О пожаре проинформирован прокурор области.
Начальник УПО области полковник внутренней службы
Елин
2
– Простите, вам теперь, видимо, не до меня, – говорил, входя в кабинет начальника Главного управления пожарной охраны МВД СССР, журналист. – Я, видите ли, пока ожидал вас в приемной, услышал о том, что произошло ночью, и подумал, что, может быть, мы отложим нашу встречу?

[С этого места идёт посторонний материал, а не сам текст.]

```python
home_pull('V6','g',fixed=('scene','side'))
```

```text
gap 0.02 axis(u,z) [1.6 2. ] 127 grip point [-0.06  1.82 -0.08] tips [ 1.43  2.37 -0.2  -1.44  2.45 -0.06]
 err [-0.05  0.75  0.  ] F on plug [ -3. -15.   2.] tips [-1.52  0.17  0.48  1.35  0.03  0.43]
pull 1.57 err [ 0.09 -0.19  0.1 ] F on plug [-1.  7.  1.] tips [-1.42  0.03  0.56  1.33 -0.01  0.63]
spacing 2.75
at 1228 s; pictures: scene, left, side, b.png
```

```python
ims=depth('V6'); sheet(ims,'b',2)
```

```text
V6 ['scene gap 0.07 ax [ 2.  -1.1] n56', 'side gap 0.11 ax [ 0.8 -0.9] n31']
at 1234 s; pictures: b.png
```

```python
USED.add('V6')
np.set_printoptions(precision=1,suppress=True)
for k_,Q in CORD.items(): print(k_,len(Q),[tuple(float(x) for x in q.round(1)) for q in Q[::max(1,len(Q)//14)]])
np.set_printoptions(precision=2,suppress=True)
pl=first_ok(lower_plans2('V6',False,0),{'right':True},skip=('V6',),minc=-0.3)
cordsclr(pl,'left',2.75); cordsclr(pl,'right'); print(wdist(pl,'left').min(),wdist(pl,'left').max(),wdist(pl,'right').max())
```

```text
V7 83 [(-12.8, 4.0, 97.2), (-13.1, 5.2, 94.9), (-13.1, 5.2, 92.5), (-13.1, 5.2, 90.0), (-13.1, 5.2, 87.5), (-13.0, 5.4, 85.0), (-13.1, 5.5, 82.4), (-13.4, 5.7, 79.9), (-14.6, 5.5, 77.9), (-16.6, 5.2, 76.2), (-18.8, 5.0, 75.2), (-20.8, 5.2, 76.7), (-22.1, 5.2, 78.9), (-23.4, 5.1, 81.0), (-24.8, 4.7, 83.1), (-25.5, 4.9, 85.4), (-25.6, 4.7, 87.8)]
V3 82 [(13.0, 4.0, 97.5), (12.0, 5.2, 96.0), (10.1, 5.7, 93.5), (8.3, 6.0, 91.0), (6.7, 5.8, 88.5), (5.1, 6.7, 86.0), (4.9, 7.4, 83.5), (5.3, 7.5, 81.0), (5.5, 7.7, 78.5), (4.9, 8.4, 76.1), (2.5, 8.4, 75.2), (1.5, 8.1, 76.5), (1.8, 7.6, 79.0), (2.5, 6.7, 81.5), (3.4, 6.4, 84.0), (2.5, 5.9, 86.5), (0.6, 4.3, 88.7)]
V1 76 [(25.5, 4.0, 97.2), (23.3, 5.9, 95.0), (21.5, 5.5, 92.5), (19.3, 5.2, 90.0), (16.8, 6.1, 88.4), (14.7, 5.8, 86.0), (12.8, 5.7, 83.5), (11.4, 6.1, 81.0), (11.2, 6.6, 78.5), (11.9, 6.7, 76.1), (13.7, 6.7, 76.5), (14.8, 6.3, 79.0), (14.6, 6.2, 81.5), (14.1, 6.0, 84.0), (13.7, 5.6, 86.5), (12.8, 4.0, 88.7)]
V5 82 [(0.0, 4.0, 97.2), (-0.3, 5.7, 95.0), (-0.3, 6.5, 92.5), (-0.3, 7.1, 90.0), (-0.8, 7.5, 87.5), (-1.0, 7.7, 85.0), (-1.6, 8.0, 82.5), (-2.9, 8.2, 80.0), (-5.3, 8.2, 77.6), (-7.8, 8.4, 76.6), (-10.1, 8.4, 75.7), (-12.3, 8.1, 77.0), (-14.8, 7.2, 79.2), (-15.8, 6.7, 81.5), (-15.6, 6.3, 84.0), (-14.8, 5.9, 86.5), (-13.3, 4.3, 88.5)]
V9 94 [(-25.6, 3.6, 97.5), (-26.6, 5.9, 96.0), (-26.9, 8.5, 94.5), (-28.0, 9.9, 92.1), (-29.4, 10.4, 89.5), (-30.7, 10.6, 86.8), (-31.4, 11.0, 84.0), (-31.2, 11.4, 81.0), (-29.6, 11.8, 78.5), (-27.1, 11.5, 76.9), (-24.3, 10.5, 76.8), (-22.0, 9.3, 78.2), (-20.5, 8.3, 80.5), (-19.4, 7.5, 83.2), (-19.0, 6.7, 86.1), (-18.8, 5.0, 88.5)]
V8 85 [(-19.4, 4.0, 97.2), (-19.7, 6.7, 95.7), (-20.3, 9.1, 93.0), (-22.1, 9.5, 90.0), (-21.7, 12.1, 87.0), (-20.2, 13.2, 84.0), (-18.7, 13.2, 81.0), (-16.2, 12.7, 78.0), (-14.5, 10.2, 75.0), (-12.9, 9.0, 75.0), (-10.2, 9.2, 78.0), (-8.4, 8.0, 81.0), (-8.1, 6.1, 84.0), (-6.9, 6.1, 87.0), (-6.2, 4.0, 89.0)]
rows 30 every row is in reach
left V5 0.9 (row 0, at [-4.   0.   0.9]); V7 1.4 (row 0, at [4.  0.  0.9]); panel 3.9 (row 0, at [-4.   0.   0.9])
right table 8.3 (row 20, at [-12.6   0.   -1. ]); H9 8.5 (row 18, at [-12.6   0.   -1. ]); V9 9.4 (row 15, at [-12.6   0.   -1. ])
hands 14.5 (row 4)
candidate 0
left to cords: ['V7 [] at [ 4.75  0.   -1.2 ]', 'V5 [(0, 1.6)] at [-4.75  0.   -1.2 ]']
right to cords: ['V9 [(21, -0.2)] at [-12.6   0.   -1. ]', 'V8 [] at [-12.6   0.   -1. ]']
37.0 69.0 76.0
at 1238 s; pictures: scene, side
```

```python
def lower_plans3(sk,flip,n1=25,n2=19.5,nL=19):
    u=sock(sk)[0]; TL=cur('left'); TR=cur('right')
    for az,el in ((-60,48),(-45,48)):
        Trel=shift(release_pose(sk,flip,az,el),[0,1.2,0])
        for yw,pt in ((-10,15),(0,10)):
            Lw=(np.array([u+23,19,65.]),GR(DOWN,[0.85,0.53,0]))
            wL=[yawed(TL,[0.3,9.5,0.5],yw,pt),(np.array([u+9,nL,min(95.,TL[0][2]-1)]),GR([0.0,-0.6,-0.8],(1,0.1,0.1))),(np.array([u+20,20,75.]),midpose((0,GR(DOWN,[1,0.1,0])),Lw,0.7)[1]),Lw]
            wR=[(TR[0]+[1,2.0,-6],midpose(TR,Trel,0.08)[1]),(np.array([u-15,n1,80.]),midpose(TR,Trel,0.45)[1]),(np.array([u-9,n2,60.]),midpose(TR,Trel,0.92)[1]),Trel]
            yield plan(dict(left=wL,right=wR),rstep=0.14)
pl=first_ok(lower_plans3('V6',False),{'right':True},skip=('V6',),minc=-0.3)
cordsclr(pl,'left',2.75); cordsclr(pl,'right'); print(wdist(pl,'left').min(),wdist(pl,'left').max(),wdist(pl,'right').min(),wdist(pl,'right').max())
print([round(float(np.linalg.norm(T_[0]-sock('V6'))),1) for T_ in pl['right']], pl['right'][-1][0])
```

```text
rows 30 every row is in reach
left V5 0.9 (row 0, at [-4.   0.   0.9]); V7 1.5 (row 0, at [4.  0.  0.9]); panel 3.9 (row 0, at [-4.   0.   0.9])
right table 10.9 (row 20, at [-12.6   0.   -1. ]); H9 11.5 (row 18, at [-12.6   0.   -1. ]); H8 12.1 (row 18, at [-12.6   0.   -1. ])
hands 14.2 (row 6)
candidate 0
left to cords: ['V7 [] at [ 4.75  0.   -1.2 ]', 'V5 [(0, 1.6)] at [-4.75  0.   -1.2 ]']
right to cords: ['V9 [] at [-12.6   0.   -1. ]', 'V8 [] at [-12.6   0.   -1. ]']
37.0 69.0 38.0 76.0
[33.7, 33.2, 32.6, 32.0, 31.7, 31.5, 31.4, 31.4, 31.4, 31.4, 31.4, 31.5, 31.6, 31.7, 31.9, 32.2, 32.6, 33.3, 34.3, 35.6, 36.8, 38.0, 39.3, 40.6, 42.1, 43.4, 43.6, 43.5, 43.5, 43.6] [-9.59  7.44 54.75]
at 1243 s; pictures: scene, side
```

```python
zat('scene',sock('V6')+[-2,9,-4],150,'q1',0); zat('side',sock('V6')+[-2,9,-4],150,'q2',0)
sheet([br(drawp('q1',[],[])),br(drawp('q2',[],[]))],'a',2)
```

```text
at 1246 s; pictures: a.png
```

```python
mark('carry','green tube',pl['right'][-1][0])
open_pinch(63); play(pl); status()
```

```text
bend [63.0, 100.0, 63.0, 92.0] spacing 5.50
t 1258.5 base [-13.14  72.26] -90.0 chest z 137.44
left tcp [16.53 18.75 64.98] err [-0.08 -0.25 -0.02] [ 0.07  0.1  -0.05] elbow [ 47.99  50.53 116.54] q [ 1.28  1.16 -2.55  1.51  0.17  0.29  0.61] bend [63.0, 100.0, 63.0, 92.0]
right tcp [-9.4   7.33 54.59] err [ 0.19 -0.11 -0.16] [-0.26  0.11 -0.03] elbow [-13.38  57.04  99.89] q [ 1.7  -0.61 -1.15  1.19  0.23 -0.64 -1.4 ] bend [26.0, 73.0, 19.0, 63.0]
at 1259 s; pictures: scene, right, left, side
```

Высокий стройный генерал в кителе с петлицами цвета октябрьского кленового листа и такого же цвета лампасах вышел из-за стола и улыбнулся приветливо.
– Проходите, проходите, я сам назначил встречу, – сказал он, показывая на кожаные кресла.
– Я хотел бы написать о вашей службе, – вновь заговорил журналист, когда оба они уселись за маленький несимметричный столик друг против друга. – Ведь ваша служба – это круглосуточный героизм, – добавил он, видимо, полагая, что здесь пошлость примут за искренность.
Генерал еще раз улыбнулся. Он очень уважал печать, но уж больно фальшивыми показались ему слова о героизме. В особенности на фоне только что пришедшей сводки, где сообщалось о том, что ночью горел химкомбинат, там погибли люди, а самоотверженность пожарных дала возможность спасти лишь склад, и при этом убытки колоссальны.
Генерал нажал кнопку селектора:
– Доброе утро, товарищ Васильев.
– Здравия желаю, товарищ генерал, слушаю вас.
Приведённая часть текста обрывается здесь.